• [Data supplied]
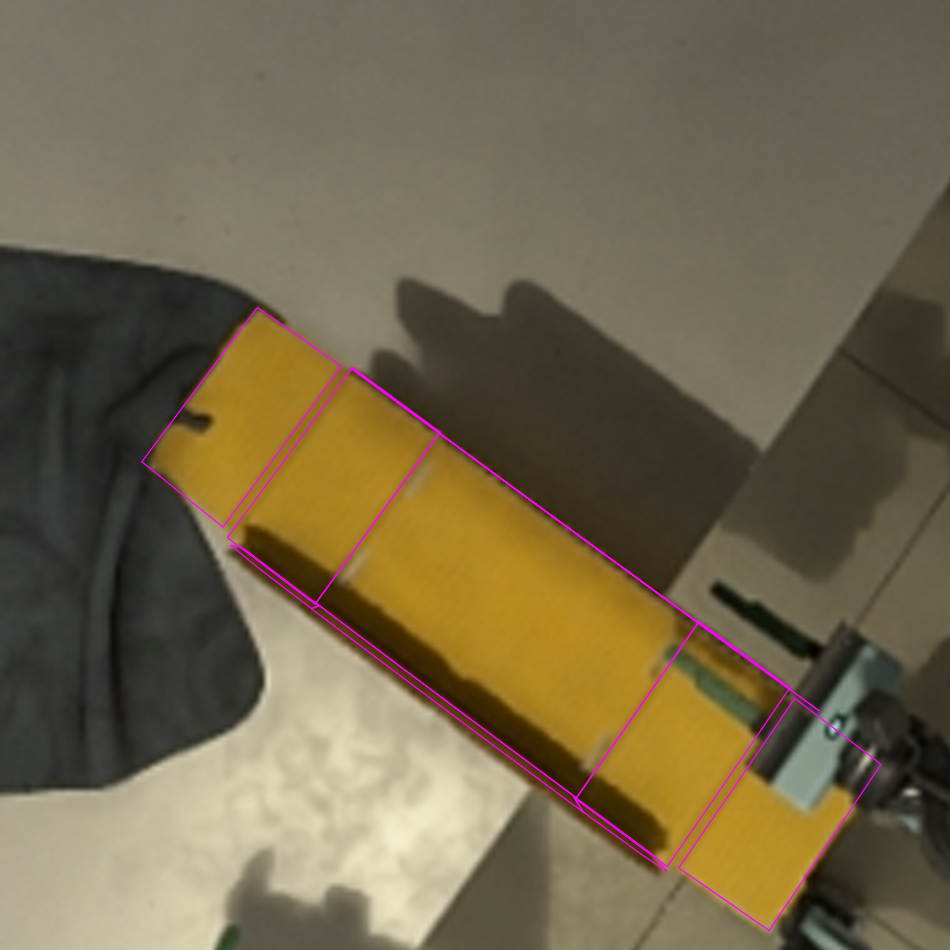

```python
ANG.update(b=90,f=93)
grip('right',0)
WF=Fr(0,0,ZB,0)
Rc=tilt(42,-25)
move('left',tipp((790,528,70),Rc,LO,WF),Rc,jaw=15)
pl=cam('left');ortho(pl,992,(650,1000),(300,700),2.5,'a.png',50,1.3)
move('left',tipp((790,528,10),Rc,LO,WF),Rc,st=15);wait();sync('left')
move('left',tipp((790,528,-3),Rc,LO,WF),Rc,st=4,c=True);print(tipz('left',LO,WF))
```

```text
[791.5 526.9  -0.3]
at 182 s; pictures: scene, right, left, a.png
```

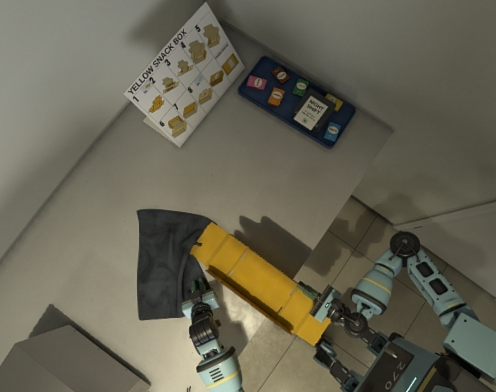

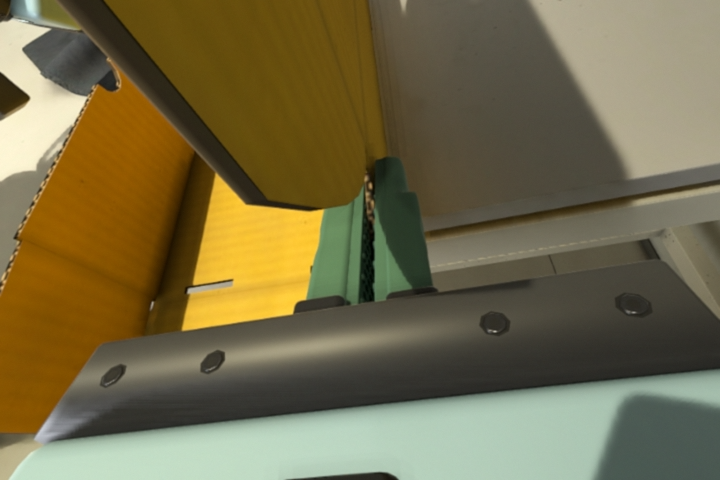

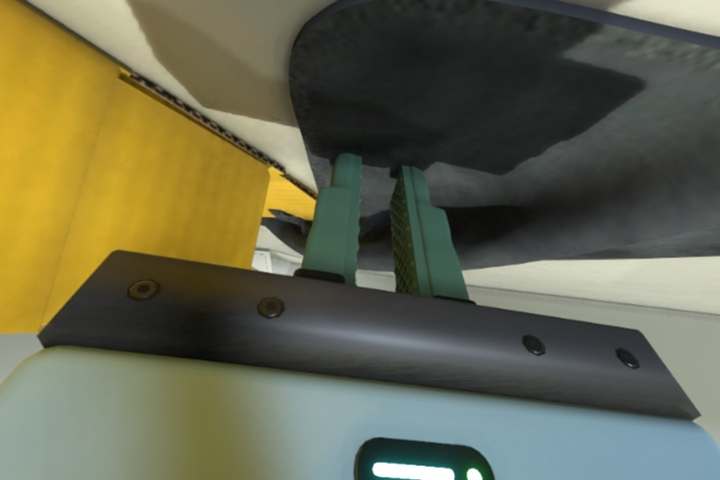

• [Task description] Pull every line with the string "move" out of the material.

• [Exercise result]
move('left',tipp((790,528,70),Rc,LO,WF),Rc,jaw=15)
move('left',tipp((790,528,10),Rc,LO,WF),Rc,st=15);wait();sync('left')
move('left',tipp((790,528,-3),Rc,LO,WF),Rc,st=4,c=True);print(tipz('left',LO,WF))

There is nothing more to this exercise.